Само собой, размышляя о тексте-шаре, я имею в виду его идеальный, гипотетический образец. Что касается реальных форм «Гамлета», «Фауста» или «Преступления и наказания», то они, как я пытался показать, представляют собой различные «случаи» или варианты проекций человеческой телесности; проекций, в которых сказывается преобладание, господство того или иного элемента телесного состава. Условно говоря, это можно представить как «впадины» или «вспучивания» на шарообразной поверхности текста. Общий принцип уловления того, что я назвал «модусом перехода» телесности авторской в текстовую, сюжетную, будет, таким образом, состоять в соотнесении наиболее рельефных (эмблематических) элементов текста с предполагаемой «схемой» или «образом» человеческого тела. Речь идет о теле в уже обозначенном мной смысле, то есть о теле как о существе, вобравшем в себя «внешнюю» чувственность и превратившемся в цельное чувствующее тело (шарообразное тело сохраняет свою естественную внутреннюю организацию и в то же время наполняется фантомными «органами» чувственности, которые исходно принадлежали голове, но теперь встроились в схему внутрителесной органики).

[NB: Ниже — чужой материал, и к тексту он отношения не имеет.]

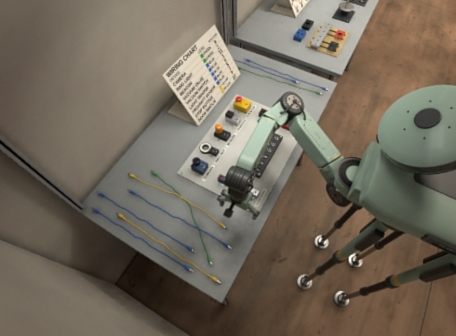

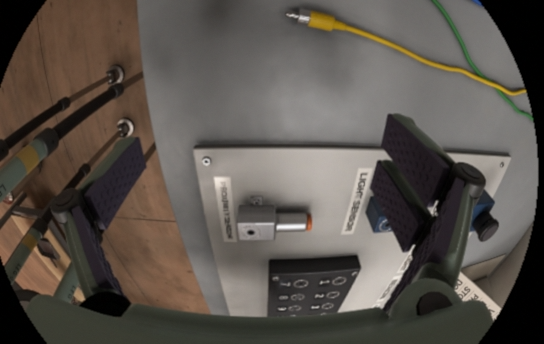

Повествовательные эмблемы, сюжетные ходы, онтологические пороги, конструктивные позиции начала и концовки могут указывать (а могут и не указывать) на те или иные элементы «образа» тела: соотнесение одного с другим – процедура, скорее, техническая, нежели теоретическая. Ведь каждый из элементов телесного состава естественным образом связан с родственным ему набором тем или повествовательных подробностей, включая сюда все существующее многообразие объемов, конфигураций, направлений движения, уровней, цветов, веществ, запахов и пр. Иначе говоря, мы как бы накладываем на текст «образ» тела и смотрим, какие эффекты это наложение производит.
Наше настроение или направленность мыслей, как я уже говорил, во многом определяется разного рода внутренними телесными обстоятельствами. Ведь если одному нравится красный цвет, а другому – синий, если кому-то приятен запах дегтя, а кому-то он кажется отвратительным, то причина этих предпочтений и антипатий кроется прежде всего в различиях телесного плана. Что-то внутри нас любит одно и не любит другого. Сказанное имеет прямое отношение к сотворению текста. Для автора, пишущего, условно говоря, под влиянием «стихийного порыва», роль подобных телесных подсказок или запретов может оказаться весьма значительной. Почему герой в данный момент пошел не налево, а направо, не вниз, а вверх, не быстро, а медленно; почему он почувствовал именно этот запах, услышал именно этот звук, а не какой-то другой? Потому, что на героя и автора (помимо всего прочего) могли действовать импульсы, исходящие из глубин его тела, из складывающегося внутри него соматического «сюжета», который отчасти спровоцировал появление тех или иных повествовательных подробностей.